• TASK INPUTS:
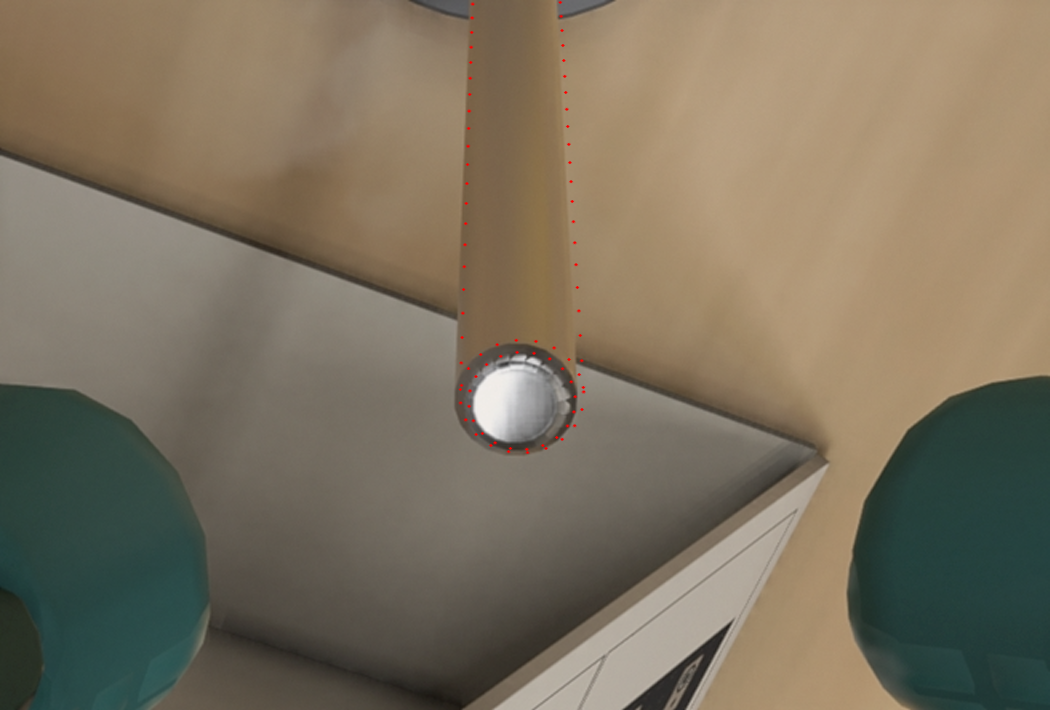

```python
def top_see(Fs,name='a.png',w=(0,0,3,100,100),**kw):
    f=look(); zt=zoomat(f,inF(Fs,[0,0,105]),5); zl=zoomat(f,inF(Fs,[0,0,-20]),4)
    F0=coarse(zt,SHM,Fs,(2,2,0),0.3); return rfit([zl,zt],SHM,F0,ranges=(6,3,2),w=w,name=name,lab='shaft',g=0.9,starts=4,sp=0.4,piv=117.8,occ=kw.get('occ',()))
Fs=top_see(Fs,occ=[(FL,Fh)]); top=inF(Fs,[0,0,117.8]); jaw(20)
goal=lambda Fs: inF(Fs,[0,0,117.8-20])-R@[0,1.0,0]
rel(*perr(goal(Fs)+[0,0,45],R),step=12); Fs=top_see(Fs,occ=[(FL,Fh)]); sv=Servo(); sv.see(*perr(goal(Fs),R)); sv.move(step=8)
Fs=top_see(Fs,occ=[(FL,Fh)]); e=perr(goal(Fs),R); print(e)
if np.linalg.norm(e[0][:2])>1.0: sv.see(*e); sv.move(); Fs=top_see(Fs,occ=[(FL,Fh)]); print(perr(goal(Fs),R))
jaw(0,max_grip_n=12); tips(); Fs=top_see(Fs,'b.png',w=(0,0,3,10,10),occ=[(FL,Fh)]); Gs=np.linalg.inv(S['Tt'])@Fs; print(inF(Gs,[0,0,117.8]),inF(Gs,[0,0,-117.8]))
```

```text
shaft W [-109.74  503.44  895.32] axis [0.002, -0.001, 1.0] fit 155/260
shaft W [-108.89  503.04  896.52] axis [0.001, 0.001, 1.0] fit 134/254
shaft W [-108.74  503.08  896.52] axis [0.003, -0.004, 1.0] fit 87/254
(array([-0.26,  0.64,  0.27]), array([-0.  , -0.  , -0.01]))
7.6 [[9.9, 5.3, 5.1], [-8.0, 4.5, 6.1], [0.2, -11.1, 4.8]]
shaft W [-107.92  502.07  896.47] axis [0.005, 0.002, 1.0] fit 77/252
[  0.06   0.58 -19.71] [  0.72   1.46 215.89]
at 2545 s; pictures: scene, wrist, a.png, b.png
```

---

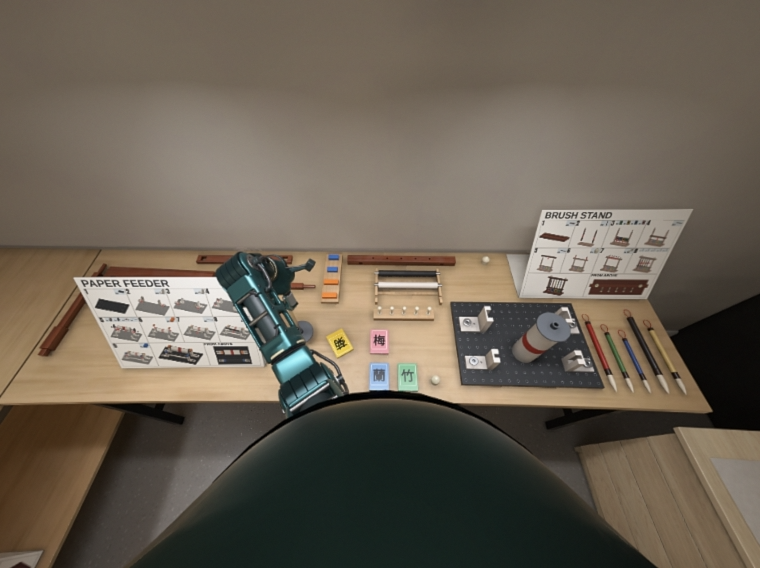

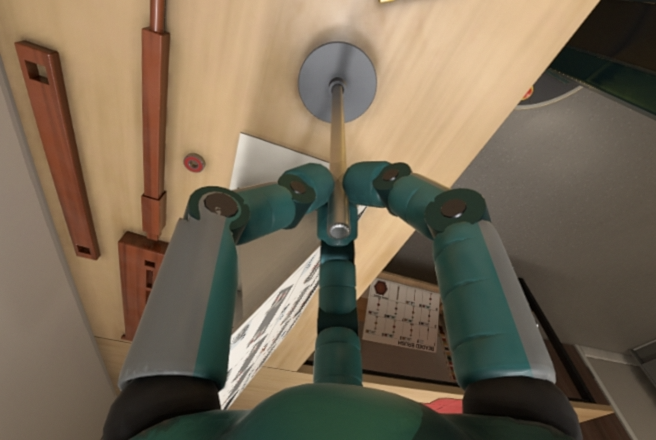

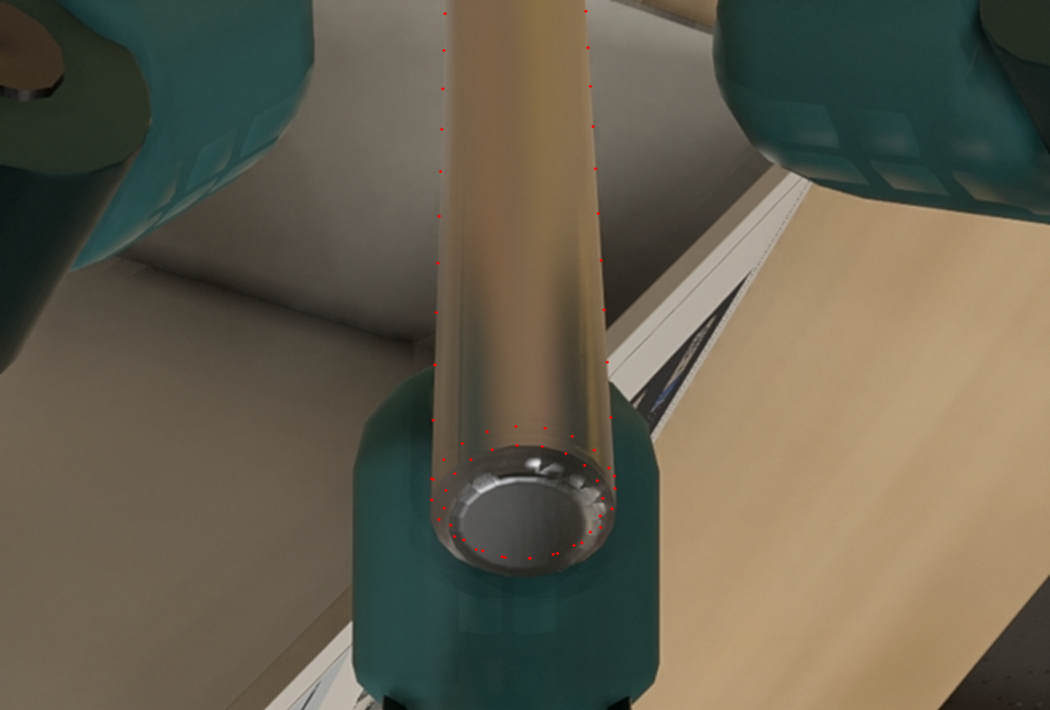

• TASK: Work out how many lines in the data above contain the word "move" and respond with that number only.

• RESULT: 2